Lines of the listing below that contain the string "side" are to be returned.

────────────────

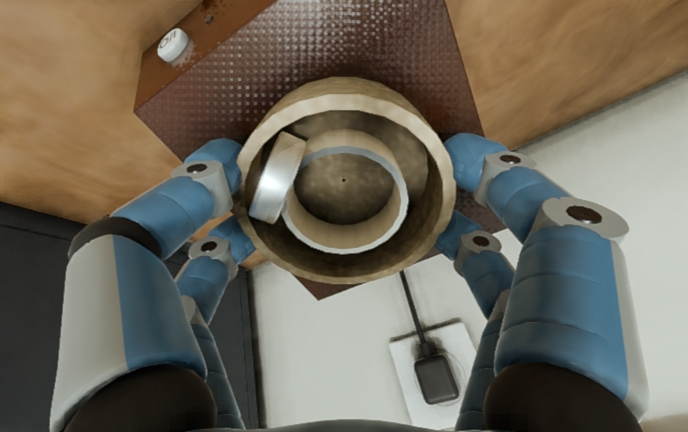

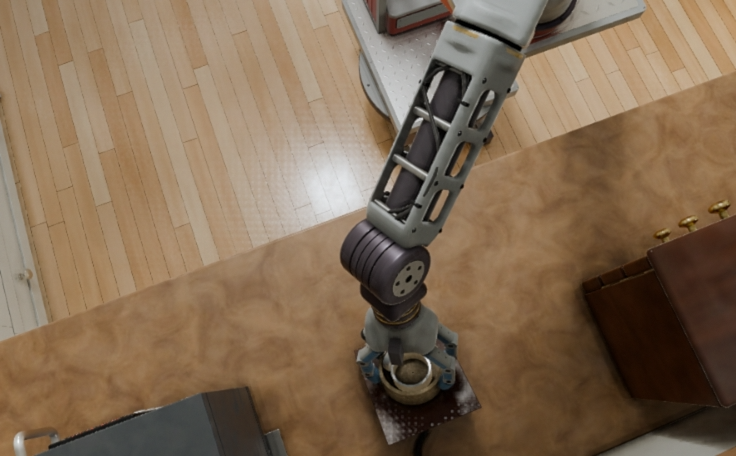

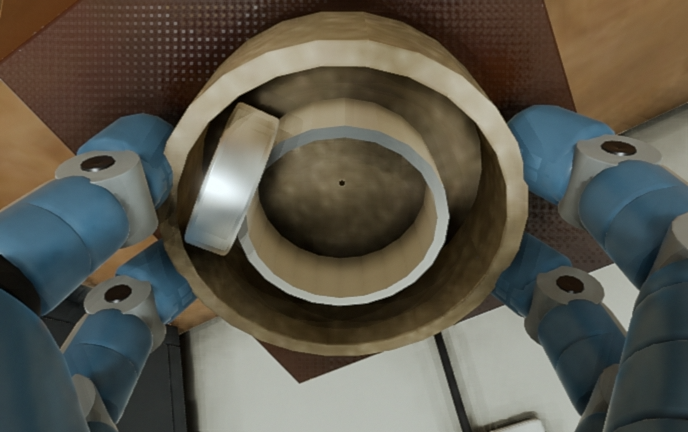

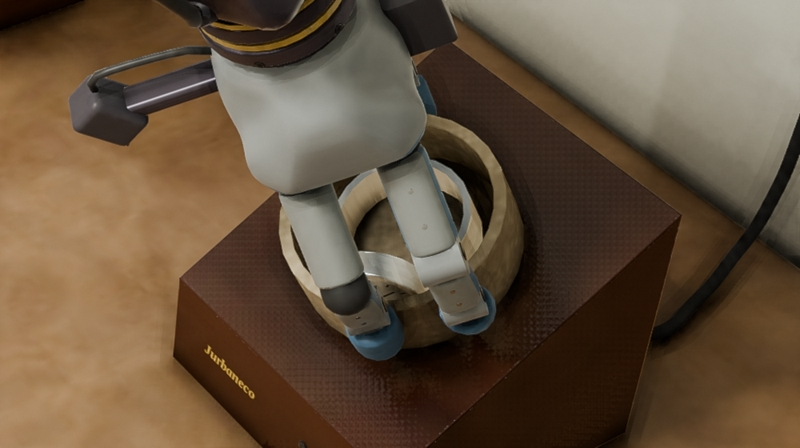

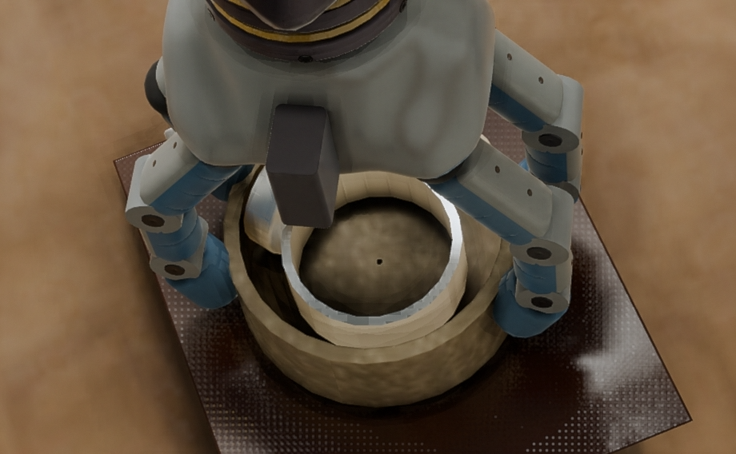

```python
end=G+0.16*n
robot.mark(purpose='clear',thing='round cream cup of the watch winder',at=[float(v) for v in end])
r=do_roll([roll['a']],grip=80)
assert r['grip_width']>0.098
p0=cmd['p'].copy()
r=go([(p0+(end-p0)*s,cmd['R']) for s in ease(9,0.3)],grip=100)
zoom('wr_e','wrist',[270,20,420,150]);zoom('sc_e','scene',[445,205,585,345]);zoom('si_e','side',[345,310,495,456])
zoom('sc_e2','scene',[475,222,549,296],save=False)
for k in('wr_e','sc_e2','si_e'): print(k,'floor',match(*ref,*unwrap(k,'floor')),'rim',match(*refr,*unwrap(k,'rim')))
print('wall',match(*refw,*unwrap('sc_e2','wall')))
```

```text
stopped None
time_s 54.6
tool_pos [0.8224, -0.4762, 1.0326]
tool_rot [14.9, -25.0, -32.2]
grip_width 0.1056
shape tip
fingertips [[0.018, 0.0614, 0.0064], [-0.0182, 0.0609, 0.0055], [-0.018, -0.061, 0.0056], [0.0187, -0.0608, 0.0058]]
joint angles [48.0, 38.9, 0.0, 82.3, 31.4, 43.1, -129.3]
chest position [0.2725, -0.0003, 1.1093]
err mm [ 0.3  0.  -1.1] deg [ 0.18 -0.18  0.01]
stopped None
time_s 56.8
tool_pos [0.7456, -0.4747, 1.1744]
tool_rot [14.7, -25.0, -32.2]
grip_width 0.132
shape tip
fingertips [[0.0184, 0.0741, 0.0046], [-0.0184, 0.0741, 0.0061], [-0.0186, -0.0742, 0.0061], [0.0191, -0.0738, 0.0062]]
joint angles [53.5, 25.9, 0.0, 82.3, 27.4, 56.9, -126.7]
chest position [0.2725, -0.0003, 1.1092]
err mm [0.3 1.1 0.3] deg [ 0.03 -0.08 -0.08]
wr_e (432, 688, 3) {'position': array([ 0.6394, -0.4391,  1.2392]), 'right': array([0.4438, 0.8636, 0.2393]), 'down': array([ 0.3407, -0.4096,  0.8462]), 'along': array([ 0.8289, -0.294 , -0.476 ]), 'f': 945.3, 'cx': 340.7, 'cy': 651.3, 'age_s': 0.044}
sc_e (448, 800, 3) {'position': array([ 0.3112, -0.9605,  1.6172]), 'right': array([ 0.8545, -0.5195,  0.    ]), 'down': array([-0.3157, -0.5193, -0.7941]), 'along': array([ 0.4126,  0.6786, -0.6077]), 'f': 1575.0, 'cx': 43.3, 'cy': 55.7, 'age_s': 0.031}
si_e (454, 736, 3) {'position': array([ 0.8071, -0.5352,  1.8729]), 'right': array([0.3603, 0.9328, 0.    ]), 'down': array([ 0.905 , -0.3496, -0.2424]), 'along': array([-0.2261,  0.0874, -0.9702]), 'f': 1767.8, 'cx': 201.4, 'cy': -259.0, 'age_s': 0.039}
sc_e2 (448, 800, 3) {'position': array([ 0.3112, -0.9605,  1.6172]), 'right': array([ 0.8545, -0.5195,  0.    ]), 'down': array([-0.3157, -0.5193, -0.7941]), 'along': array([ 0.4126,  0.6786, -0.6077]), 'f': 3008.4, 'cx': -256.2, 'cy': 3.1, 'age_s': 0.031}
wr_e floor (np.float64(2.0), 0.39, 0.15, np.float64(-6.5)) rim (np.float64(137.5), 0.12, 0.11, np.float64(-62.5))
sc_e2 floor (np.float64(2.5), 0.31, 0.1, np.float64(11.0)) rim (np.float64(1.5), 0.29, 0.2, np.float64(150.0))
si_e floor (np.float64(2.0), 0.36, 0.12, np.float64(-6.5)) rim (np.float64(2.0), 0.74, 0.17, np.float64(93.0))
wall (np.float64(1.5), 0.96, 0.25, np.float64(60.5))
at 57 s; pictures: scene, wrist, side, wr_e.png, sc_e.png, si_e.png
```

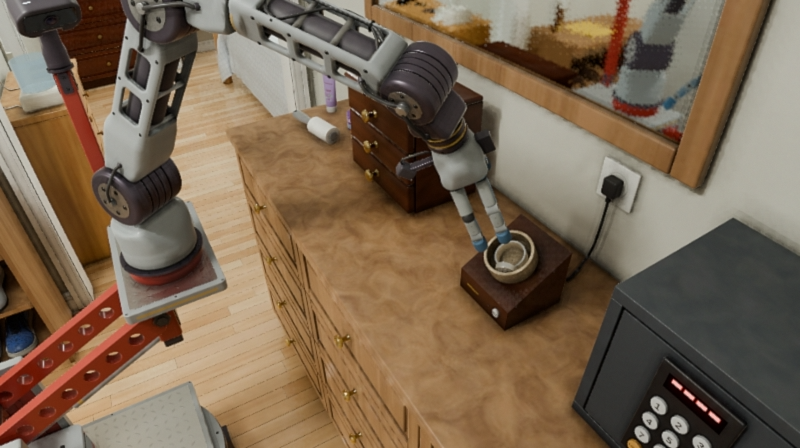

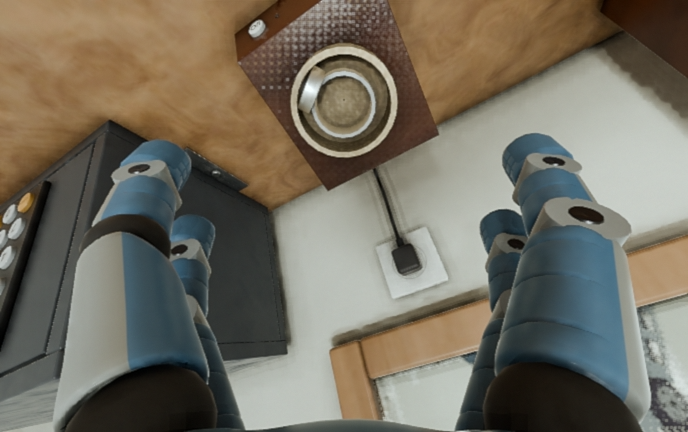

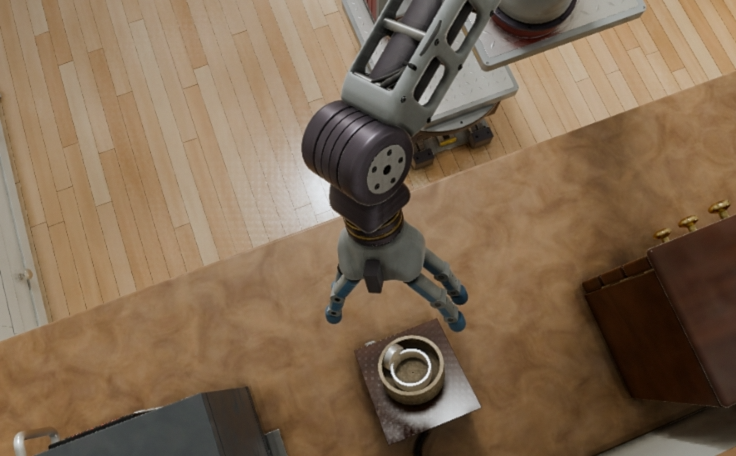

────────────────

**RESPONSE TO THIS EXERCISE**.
zoom('wr_e','wrist',[270,20,420,150]);zoom('sc_e','scene',[445,205,585,345]);zoom('si_e','side',[345,310,495,456])
at 57 s; pictures: scene, wrist, side, wr_e.png, sc_e.png, si_e.png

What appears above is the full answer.